Jul 12, 2018 | By Bonnie Pierre-Davis
Experience Lifestyle & Interiors on WGSN.
Aug 17, 2017
As fans of Millennial pink will know, with any major trend comes a backlash. And right now, the buzzphrase that is getting pummeled is clean eating. One of the first big food trends to be driven by Instagram, clean eating – at its core – means choosing food and drink that is closer to nature, less processed. It’s about whole foods and short ingredients lists.
Some elements of clean eating are plant-based, and some of the people associated with clean eating have advised cutting down on gluten, or sugar.
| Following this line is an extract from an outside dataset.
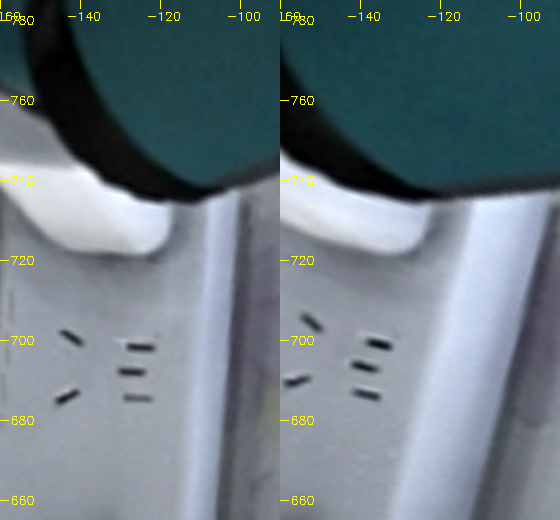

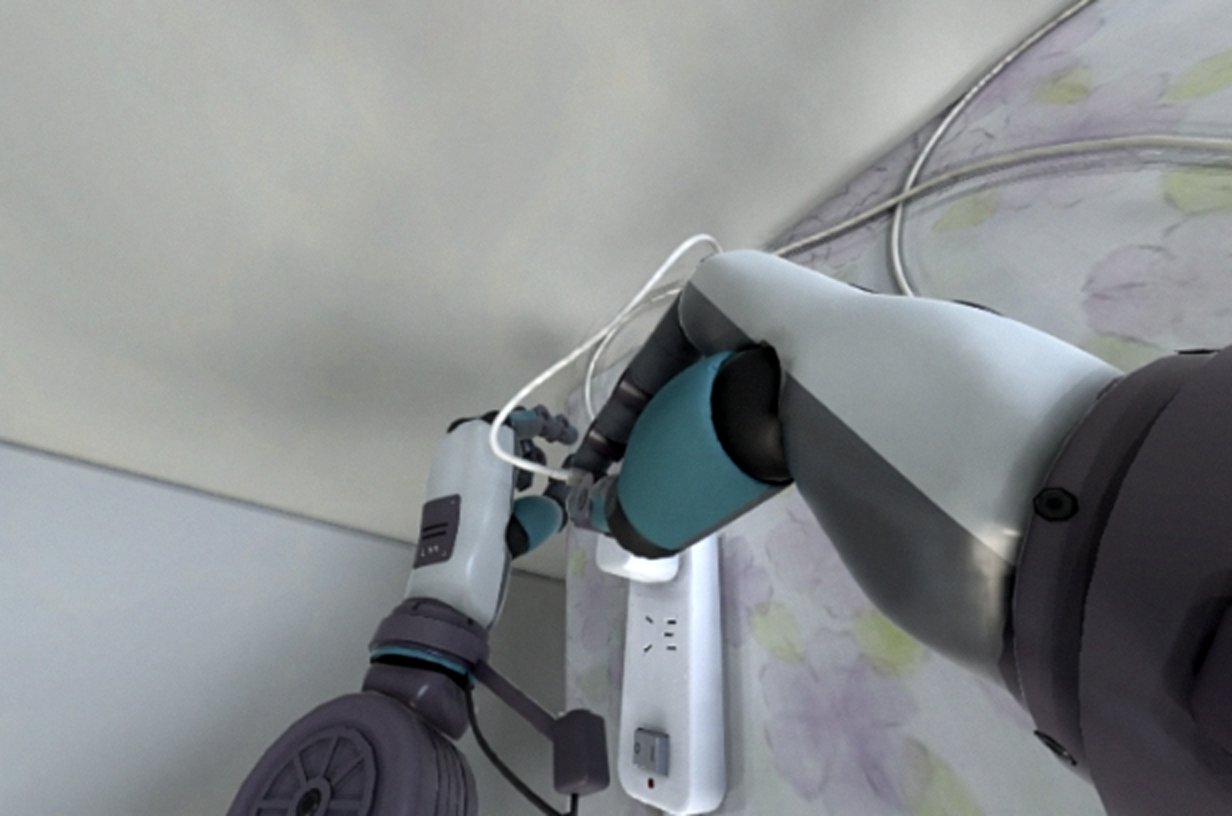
Clean eating has also become very heavily associated with the rainbow foods, bowls, chia seeds and kale of Instagram fame.
Over the past few years, thanks to the rising numbers of bloggers and cookbooks published on the topic, clean eating has also started to be seen as a diet. Diets are restrictive, easily misunderstood, and go out of fashion fast. So now, newspapers and magazines are publishing “exposes” of clean eating. A food industry insider, The Angry Chef, has published a new book against the term, and Grace Dent is examining the trend on the BBC’s Food Programme.
As you can probably tell, I don’t buy in to the clean eating backlash. I think it’s a misunderstanding of the core idea of clean eating to label it a restrictive diet, or to blame the increasing numbers of people giving up gluten – often misguidedly – on it.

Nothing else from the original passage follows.